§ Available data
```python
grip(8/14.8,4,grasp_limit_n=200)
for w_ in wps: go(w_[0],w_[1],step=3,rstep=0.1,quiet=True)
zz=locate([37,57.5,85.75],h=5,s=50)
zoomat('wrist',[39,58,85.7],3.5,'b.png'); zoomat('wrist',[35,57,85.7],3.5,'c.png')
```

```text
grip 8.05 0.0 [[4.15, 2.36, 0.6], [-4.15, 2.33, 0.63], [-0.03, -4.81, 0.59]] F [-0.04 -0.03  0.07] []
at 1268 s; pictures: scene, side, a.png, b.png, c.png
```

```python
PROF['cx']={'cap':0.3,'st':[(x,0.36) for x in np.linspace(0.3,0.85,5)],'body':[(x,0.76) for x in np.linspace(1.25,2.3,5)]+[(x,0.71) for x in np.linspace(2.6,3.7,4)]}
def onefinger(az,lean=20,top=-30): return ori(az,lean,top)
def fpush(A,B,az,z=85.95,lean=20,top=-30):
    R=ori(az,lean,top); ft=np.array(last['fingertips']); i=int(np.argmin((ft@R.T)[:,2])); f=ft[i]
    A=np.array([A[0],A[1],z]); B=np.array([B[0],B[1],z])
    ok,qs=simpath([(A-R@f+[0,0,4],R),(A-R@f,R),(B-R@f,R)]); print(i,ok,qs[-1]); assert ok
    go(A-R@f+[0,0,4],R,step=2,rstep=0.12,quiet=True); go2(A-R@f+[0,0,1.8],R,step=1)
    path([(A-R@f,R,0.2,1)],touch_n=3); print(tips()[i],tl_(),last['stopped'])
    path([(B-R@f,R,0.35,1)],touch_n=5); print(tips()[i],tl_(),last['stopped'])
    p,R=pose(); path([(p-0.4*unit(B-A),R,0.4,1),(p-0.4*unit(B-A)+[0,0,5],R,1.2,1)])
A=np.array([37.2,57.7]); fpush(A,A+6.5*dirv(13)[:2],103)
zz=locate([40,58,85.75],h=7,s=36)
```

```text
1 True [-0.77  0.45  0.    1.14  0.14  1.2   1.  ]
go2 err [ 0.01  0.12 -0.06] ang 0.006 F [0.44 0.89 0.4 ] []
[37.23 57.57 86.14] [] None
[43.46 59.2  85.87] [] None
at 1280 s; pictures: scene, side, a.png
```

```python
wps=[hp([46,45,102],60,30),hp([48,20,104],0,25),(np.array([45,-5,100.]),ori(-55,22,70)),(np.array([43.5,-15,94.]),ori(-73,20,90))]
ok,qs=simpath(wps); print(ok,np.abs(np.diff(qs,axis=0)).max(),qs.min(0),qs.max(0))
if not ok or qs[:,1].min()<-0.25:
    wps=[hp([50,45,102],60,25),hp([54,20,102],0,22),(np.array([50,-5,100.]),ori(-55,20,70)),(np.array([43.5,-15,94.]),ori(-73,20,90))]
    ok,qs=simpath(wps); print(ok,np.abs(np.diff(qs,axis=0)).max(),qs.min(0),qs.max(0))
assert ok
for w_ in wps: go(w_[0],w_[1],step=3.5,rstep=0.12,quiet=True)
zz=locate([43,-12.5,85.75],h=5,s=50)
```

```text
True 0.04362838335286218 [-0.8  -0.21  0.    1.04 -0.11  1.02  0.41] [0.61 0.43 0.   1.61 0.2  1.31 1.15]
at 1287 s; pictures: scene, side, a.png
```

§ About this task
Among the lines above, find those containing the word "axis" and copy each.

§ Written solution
ok,qs=simpath(wps); print(ok,np.abs(np.diff(qs,axis=0)).max(),qs.min(0),qs.max(0))
    ok,qs=simpath(wps); print(ok,np.abs(np.diff(qs,axis=0)).max(),qs.min(0),qs.max(0))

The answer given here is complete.